Ein Beispiel, um zu zeigen, wie sehr man sich unterstützt: Als ich im letzten Jahr meinen Erzählband FLIEHKRAFT auf der Messe vorgestellt habe, war das Buch am Verlagsstand schnell vergriffen, aber die Buchhandlungen hatten ihn ebenfalls vorrätig und haben die danach Fragenden auch zum Stand des jeweiligen Kollegen geschickt. Man kennt sich, man schätzt sich und hilft einander.
Helga König: Gibt es ein spezielles Programm für Kinder auf der Stockstädter Messe?
Britta Roeder: Ja, besonders die jüngsten Gäste liegen uns sehr am Herzen. Daher gibt es für sie an beiden Messetagen ein eigenes Programm. Insgesamt finden vier Kinderbuch-Lesungen plus einmal Bilderbuchkino statt. Am Sonntag zeigen wir dank Kooperation mit dem Deutschen Filmmuseum Frankfurt a.M. zwei Filme: „Die kleine Hexe“ und „Paddigton“ (Eintritt je 2 Euro).Außerdem gibt es wieder das beliebte Suchspiel, bei dem die Kids direkt kleine Preise gewinnen können. Und selbstverständlich sind die ausstellenden Buchhandlungen auch auf die jungen Besucher vorbereitet.
Helga König: Was erhoffen sich die Organisatoren und damit auch Sie von der Messe 2026?
Britta Roeder: Wir wünschen uns, dass die Buchmesse im Ried 2026 – ebenso wie die vorangegangen Buchmessen auch – ein echtes Fest für Büchermenschen wird, für Lesende ebenso wie für die, die Bücher machen. Mit ganz vielen Begegnungen, Gesprächen, spannendem Austausch. Dass jeder, der kommt, etwas für sich entdeckt. Dass die Menschen neugierig sind, dass sie Bücher kaufen, dass sie die Lesungen besuchen.

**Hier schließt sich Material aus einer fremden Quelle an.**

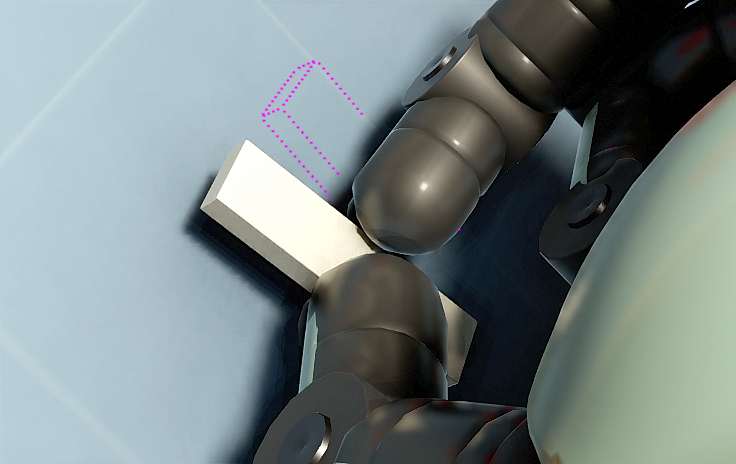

Helga König: Gibt es etwas auf der Messe, dass man keinesfalls übersehen sollte?
Britta Roeder: Da gibt es ganz, ganz viel. Aber zwei Punkte gehören unbedingt noch hervorgehoben.
Erstens: Die Kuchentheke! Die ist wirklich legendär. Dank der ehrenamtlichen Unterstützung des Fördervereins der Kühkopfschule werden wir alle kulinarisch phantastisch versorgt. Neben Kaffee und Kuchen gibt’s auch ein kleines, aber sehr feines Angebot deftiger Spezialitäten aus der pakistanischen Küche. Die Sitzplätze des Messe-Cafés befinden sich auf der Bühne der Altrheinhalle. Ein perfekter Ort, um sich zu treffen und über Messeerlebnisse auszutauschen.

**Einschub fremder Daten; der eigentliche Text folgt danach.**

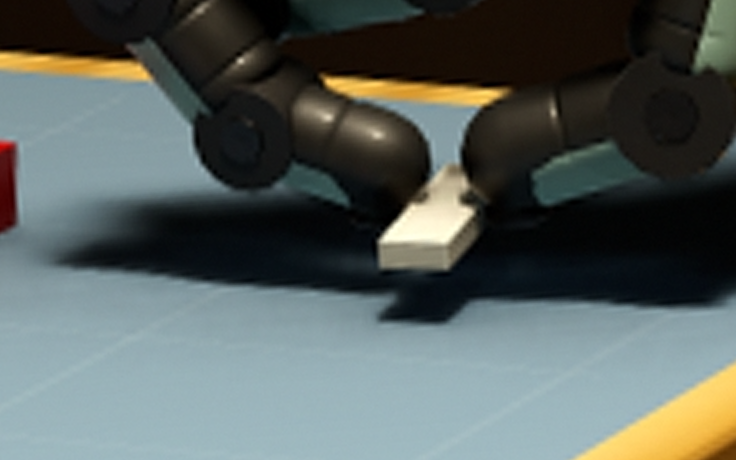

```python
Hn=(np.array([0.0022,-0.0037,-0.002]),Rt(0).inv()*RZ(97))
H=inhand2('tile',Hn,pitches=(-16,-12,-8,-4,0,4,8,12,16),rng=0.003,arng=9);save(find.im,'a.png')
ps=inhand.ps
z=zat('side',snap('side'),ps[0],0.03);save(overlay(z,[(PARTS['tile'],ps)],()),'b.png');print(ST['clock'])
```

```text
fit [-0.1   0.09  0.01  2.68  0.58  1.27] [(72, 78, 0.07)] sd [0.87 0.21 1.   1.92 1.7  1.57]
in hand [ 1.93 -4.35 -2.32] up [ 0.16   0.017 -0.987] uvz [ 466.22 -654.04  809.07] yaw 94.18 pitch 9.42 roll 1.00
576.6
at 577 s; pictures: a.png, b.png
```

Zweitens: Am Samstagabend findet um 19:30 Uhr zum wiederholten Mal ein Poetry Slam statt. Unterstützt werden wir von den Organisatoren der sehr erfolgreichen Veranstaltungsreihe „Slam Jam – Die Macht der Worte“ aus Groß-Gerau, die anlässlich der Buchmesse im Ried extra Station in Stockstadt machen wird. Das Besondere an diesem Live-Event wird wieder sein, dass sich hier Poetry Slam-Profis mit Autoren bzw. Autorinnen der Messe duellieren werden. Das Publikum kürt den Sieger des Abends durch seinen Applaus. Moderiert wird von Sebastian Hauf.
Dies ist die einzige Veranstaltung für die ein moderates Eintrittsgeld erhoben wird. Die Tickets kosten nur 9 Euro, sind unter www.slam-jam.de sowie an der Abendkasse erhältlich. Mein Tipp: Man sollte sich beeilen. Die Veranstaltung ist immer schnell ausverlauft.
Liebe Britta Roeder, besten Dank für das aufschlussreiche Interview.